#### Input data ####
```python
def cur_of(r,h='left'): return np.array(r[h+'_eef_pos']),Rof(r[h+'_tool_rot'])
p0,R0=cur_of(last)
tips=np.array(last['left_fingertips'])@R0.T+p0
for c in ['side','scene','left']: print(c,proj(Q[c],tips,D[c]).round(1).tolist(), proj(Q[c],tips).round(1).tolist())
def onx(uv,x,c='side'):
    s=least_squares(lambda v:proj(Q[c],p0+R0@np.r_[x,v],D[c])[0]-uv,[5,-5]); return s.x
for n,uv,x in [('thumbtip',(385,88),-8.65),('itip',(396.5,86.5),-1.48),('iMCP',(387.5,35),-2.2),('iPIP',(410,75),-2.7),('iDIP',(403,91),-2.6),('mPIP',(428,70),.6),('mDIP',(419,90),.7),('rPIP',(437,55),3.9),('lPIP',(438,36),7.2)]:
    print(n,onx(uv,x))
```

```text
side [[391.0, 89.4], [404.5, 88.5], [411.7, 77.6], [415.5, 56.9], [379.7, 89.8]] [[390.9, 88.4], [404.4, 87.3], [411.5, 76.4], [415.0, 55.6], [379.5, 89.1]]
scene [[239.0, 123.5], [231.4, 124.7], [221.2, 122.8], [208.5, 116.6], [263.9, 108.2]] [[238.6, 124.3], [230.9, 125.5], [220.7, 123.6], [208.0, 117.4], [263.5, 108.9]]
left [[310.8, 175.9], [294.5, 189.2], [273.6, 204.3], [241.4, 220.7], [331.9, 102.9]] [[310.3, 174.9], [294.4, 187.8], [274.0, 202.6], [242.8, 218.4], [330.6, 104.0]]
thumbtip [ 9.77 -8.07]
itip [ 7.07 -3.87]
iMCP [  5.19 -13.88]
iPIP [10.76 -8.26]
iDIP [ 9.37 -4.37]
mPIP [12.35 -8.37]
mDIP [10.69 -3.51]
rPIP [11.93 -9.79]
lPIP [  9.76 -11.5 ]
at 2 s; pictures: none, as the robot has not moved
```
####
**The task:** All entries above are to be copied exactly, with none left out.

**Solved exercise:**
```python
def cur_of(r,h='left'): return np.array(r[h+'_eef_pos']),Rof(r[h+'_tool_rot'])
p0,R0=cur_of(last)
tips=np.array(last['left_fingertips'])@R0.T+p0
for c in ['side','scene','left']: print(c,proj(Q[c],tips,D[c]).round(1).tolist(), proj(Q[c],tips).round(1).tolist())
def onx(uv,x,c='side'):
    s=least_squares(lambda v:proj(Q[c],p0+R0@np.r_[x,v],D[c])[0]-uv,[5,-5]); return s.x
for n,uv,x in [('thumbtip',(385,88),-8.65),('itip',(396.5,86.5),-1.48),('iMCP',(387.5,35),-2.2),('iPIP',(410,75),-2.7),('iDIP',(403,91),-2.6),('mPIP',(428,70),.6),('mDIP',(419,90),.7),('rPIP',(437,55),3.9),('lPIP',(438,36),7.2)]:
    print(n,onx(uv,x))
```

```text
side [[391.0, 89.4], [404.5, 88.5], [411.7, 77.6], [415.5, 56.9], [379.7, 89.8]] [[390.9, 88.4], [404.4, 87.3], [411.5, 76.4], [415.0, 55.6], [379.5, 89.1]]
scene [[239.0, 123.5], [231.4, 124.7], [221.2, 122.8], [208.5, 116.6], [263.9, 108.2]] [[238.6, 124.3], [230.9, 125.5], [220.7, 123.6], [208.0, 117.4], [263.5, 108.9]]
left [[310.8, 175.9], [294.5, 189.2], [273.6, 204.3], [241.4, 220.7], [331.9, 102.9]] [[310.3, 174.9], [294.4, 187.8], [274.0, 202.6], [242.8, 218.4], [330.6, 104.0]]
thumbtip [ 9.77 -8.07]
itip [ 7.07 -3.87]
iMCP [  5.19 -13.88]
iPIP [10.76 -8.26]
iDIP [ 9.37 -4.37]
mPIP [12.35 -8.37]
mDIP [10.69 -3.51]
rPIP [11.93 -9.79]
lPIP [  9.76 -11.5 ]
at 2 s; pictures: none, as the robot has not moved
```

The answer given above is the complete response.